Matrix Calculator

More Than a Grid of Numbers

A matrix is a rectangular array of numbers, but its real meaning is as a transformation: a rule that takes vectors and stretches, rotates, shears, or projects them. Multiplying a vector by a matrix moves it to a new place, and multiplying two matrices composes their transformations into one. This single idea — that a grid of numbers encodes a geometric operation — is what makes linear algebra the backbone of computer graphics, machine learning, physics, engineering, economics, and statistics. This calculator works with the two sizes you meet most often, 2×2 and 3×3, and computes the quantities that describe what a matrix does. The determinant tells you how much the transformation scales areas or volumes, and whether it flips orientation; a determinant of zero means the matrix squashes space into a lower dimension and cannot be undone. The trace, the sum of the diagonal, and the rank, the number of independent directions the matrix actually uses, round out the picture, and the inverse — when it exists — is the transformation that exactly reverses A.

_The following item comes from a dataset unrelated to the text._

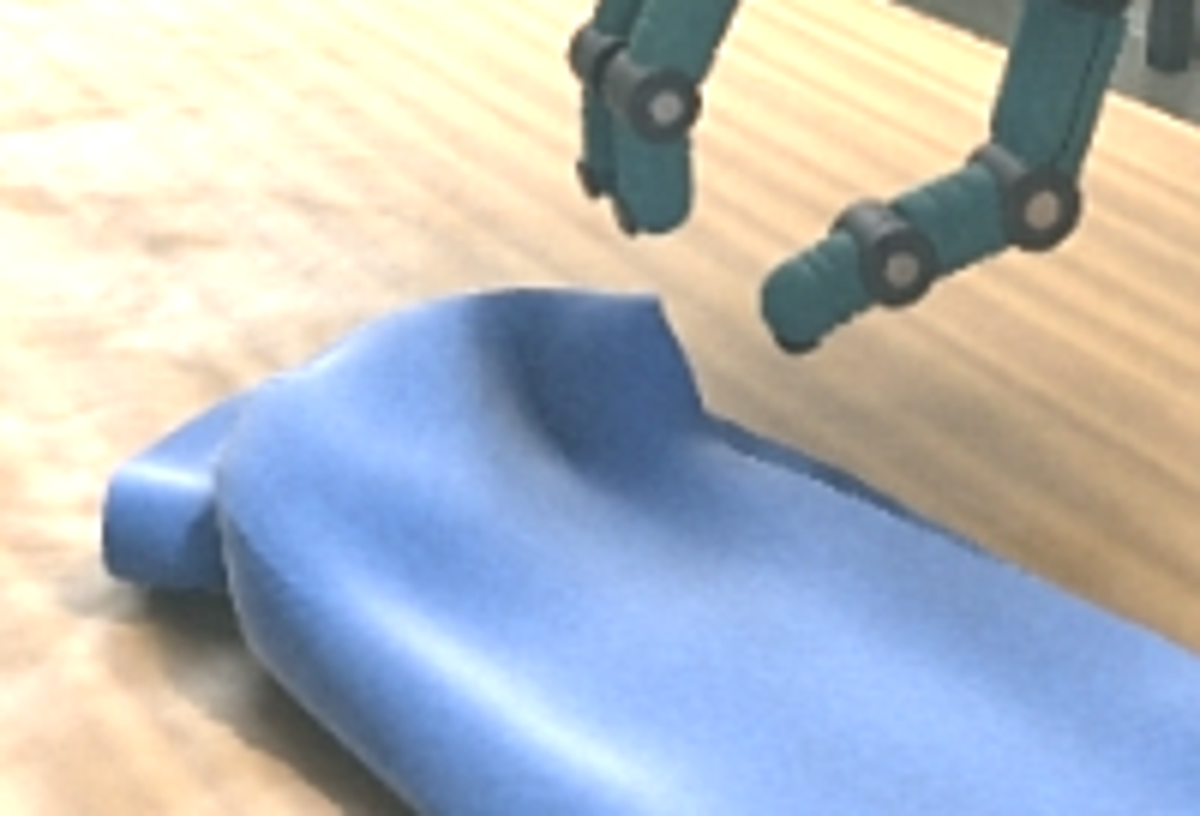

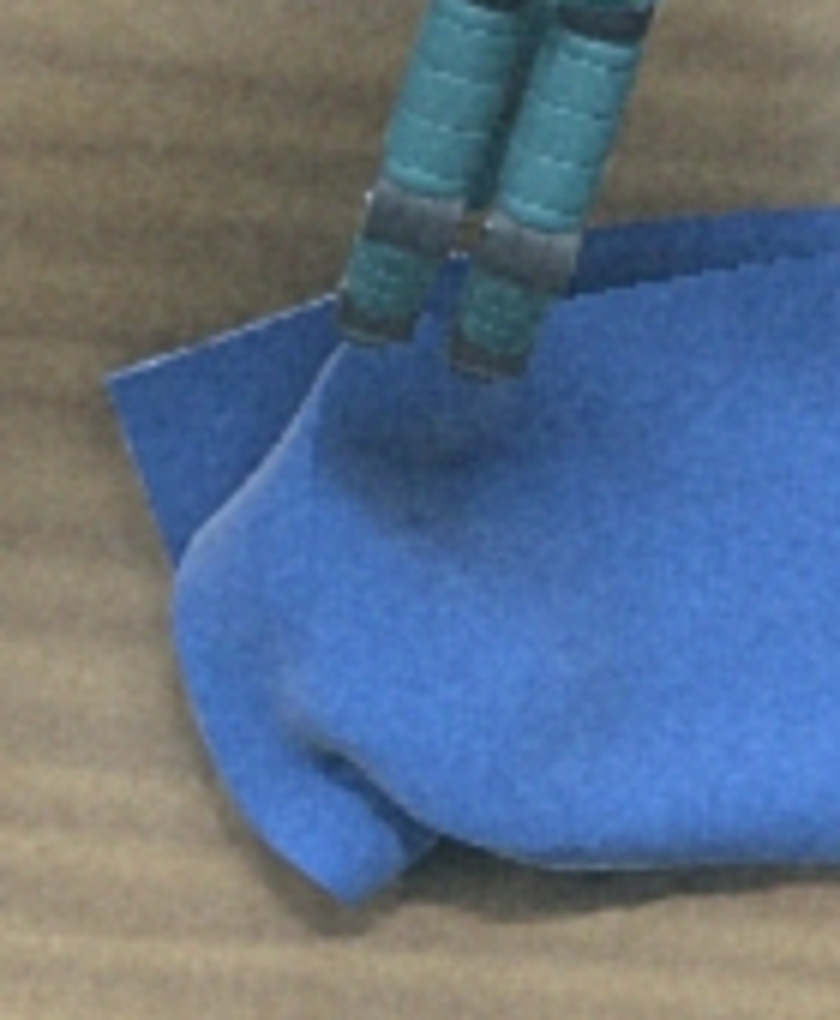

The most revealing numbers a matrix carries are its eigenvalues. An eigenvalue is a special scaling factor: a direction the matrix merely stretches without rotating, and the eigenvalue is how much it stretches by along that direction. Eigenvalues explain the long-term behaviour of dynamic systems, the natural frequencies at which a structure vibrates, the principal axes of a dataset in statistics, and the stability of everything from ecosystems to control systems. The page Rank, PageRank, that once organised the web is an eigenvalue computation; so is the way a recommendation engine finds hidden structure in your preferences. This calculator finds the eigenvalues exactly where it can — solving the characteristic quadratic for a 2×2 matrix and the characteristic cubic for a 3×3 — and reports complex eigenvalues honestly when a transformation includes a rotation, since a pure rotation has no real direction it leaves fixed. Everything is computed in your browser with a small, deterministic engine; nothing is uploaded.

Where Matrices Show Up

Matrices are everywhere once you start looking. Every rotation, scaling and translation in a video game or 3D model is a matrix multiplication, applied millions of times a second by the graphics hardware. Solving a system of linear equations — balancing a chemical reaction, fitting a line to data, distributing current through a circuit — is matrix algebra, and the inverse this calculator computes is precisely the tool that solves such systems. In machine learning, the weights of a neural network are matrices, and training is a long sequence of matrix operations; in statistics, the covariance matrix and its eigenvalues drive principal component analysis, the standard technique for finding the most important patterns in high-dimensional data. Even Google's original search ranking, Markov chains modelling weather or web traffic, and the quantum states of physics are all expressed as matrices and their eigenvalues. Whether you are studying linear algebra, checking homework, or just want to see the determinant, inverse and eigenvalues of a matrix at a glance, this calculator gives you the full picture instantly and privately.